To see the mix channel settings use PulseAudio Volume control and go
to the input devices tab. PulseAudio Volume control is in the Linux
menus under the sound and video submenu (on Ubuntu anyway). You may
need to install the package pavucontrol to get this gui.

To turn off the auto adjust:

cd ~/.config/google-googletalkplugin # get to google chat's directory
cp -p options options.bak # make a backup before changing stuff !
gedit options # edit the config file

now change one of the lines so that it reads as follows:

audio-flags=1

Now restart you machine and google chat will now longer auto-adjust!!!

Remember to go to PulseAudio volume control just to make sure the left
channel stays at 0

//////// //////////// //////////// //////////// ////////////
/////////// //////////

wd5gnr
9/6/10

I had crackly audio issues -- not bad but annoying. I realized I'd
made some changes to my pulseaudio configuration a long time ago.
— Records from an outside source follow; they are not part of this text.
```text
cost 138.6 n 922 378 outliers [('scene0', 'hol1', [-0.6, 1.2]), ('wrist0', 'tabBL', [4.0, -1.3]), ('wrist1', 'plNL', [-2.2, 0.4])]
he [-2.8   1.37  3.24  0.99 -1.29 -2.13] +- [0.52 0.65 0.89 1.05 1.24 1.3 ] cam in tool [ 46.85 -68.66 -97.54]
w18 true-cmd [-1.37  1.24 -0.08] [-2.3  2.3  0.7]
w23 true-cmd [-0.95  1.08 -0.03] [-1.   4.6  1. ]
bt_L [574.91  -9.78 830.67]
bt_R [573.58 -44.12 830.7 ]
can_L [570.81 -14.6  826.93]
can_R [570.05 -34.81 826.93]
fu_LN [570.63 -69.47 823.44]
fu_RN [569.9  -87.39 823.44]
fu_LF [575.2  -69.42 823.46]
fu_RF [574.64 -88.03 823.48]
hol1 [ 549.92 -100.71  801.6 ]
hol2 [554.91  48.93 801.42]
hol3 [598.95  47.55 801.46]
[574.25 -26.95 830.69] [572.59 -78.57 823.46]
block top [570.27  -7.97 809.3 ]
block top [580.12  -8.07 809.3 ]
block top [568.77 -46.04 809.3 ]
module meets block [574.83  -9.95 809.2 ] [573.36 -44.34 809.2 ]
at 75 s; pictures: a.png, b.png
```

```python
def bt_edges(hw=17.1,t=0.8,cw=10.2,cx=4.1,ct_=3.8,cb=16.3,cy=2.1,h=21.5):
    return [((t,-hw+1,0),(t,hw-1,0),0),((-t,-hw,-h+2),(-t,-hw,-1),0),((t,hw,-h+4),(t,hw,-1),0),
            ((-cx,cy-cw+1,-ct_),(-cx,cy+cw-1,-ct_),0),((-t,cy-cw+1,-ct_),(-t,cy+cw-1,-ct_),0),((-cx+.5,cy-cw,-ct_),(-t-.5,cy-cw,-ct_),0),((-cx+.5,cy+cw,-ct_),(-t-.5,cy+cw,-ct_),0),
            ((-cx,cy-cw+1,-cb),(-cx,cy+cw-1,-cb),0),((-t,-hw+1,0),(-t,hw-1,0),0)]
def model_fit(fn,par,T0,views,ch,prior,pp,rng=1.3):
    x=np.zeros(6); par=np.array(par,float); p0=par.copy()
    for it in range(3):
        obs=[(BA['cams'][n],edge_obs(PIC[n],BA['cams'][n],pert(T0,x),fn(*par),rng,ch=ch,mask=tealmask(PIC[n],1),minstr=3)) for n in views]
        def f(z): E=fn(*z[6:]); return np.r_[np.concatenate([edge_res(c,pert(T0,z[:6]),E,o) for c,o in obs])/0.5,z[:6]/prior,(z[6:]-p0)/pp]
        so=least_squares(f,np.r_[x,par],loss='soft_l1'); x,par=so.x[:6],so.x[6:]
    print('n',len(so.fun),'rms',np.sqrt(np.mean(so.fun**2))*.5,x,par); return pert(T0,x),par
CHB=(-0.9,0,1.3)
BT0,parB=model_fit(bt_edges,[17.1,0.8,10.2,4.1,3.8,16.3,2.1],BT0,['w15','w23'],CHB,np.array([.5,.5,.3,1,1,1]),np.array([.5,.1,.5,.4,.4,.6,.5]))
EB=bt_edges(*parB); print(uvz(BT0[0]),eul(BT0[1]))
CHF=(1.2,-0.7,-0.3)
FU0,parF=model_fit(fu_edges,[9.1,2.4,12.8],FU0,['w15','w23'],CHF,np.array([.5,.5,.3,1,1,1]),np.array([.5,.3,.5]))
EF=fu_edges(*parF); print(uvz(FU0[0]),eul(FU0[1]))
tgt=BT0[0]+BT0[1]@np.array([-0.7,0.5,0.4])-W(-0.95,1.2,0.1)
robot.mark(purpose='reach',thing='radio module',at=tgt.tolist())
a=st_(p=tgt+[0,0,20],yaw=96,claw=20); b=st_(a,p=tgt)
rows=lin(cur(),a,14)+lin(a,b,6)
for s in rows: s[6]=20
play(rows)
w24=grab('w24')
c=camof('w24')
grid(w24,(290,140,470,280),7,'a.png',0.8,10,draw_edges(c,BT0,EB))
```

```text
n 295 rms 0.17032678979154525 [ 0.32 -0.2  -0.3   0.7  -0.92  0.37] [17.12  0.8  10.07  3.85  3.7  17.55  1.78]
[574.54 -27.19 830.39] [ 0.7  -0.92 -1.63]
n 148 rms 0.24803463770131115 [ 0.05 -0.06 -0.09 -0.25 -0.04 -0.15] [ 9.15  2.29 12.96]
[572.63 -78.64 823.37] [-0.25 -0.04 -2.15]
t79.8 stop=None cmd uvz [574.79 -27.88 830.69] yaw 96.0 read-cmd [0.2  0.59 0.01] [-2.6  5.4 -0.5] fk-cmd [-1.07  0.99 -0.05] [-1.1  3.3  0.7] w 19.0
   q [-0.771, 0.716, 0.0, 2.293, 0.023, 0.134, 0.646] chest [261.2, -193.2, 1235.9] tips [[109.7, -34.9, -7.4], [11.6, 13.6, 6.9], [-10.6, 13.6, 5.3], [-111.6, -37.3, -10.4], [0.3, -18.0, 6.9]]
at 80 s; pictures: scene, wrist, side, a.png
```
If you are comfortable with sudo and a text editor you might try experimenting:

Open /etc/pulse/daemon.conf.. Not sure which of these made the
difference. I was suing src-sinc-best-quality but I think even on my
quad core 3.8Ghz machine it was not doing me any favors. I also
adjusted the number of fragments and the fragment size. You won't find
the comments (lines with ;) in your file because I added them. But you
should find resample-method, default-fragments, and
default-fragment-ize-msec.

Here's the excerpt.

; choices in order from best to worst:
; src-sinc-best-quality, src-sinc-medium-quality, src-sinc-fastest,
speex-float-{10-0}, speex-fixed-{10-0}, ffmpeg, src-zero-order-hold,
src-linear, trivial
; default is speex-float-1
resample-method = src-sinc-fastest

And further down:
; default is 4 and 25
; was suggested to do 8 and 10
default-fragments = 32
default-fragment-size-msec = 25

Now my calls are GREAT quality!!!
--------------------------

//////// //////////// //////////// //////////// ////////////
/////////// //////////
Niels Mayer
2010-09-07 18:21:31 UTC
Permalink
Post by Niels Mayer
FYI if you're running without pulseaudio (so as to avoid the problems
it introduces -- see two messages below as examples), the
GoogleTalkPlugin has an annoying delay every time it tries to access
an audio device, as it's querying for pulseaudio and not finding it
present and timing out. Each time this happens, you'll see a message
"socket(): Address family not supported by protocol"
Ugh... I thought I had solved this, as I wasn't seeing the messages
when testing my change. But I just had a phone call and saw the
pulseaudio message again, even with my --disable-sound hack. I also
tried giving the command-line arg directly to the google plugin and
it won't accept this gnome argument (even though the browser does). SO
I'm not sure what I was seeing the first time, and sorry for reporting
on false success.

Is there an environment variable that does the same thing as
--disable-sound so that pulseaudio never gets called within a Gnome
app? Some KDE apps like 'kmix' have a special envvar for this:
KMIX_PULSEAUDIO_DISABLE=1

Any equivalent envvar in the underlying gnome libraries to disable
pulse and go straight to ALSA?

Niels
http://nielsmayer.com
Paul Davis
2010-09-08 14:31:15 UTC
Permalink
Post by Niels Mayer
Any equivalent envvar in the underlying gnome libraries to disable
pulse and go straight to ALSA?
most (or maybe just a lot of) code doesn't use PulseAudio directly at
all. it opens an ALSA device that is implemented by the Pulse ALSA
user-space plugin.

last time i looked lennart was still encouraging people NOT to use the
PulseAudio API for writing apps, but people are.
Niels Mayer
2010-09-08 15:41:56 UTC
Permalink
Post by Paul Davis
most (or maybe just a lot of) code doesn't use PulseAudio directly at
all. it opens an ALSA device that is implemented by the Pulse ALSA
user-space plugin.
last time i looked lennart was still encouraging people NOT to use the
PulseAudio API for writing apps, but people are.
Thanks for the clarification.

The underlying issue is that in practice most gnome apps, attempt to
contact pulseaudio first, failing with "socket(): Address family not
supported by protocol" and causing a short delay before directly going
to the device.

Since pulse is completely uninstalled on the systems where I see this
problem, there's no chance that the ALSA user-space plugin is being
invoked, since neither of these packages are installed
"alsa-plugins-pulseaudio.i686" or "alsa-plugins-pulseaudio.x86_64"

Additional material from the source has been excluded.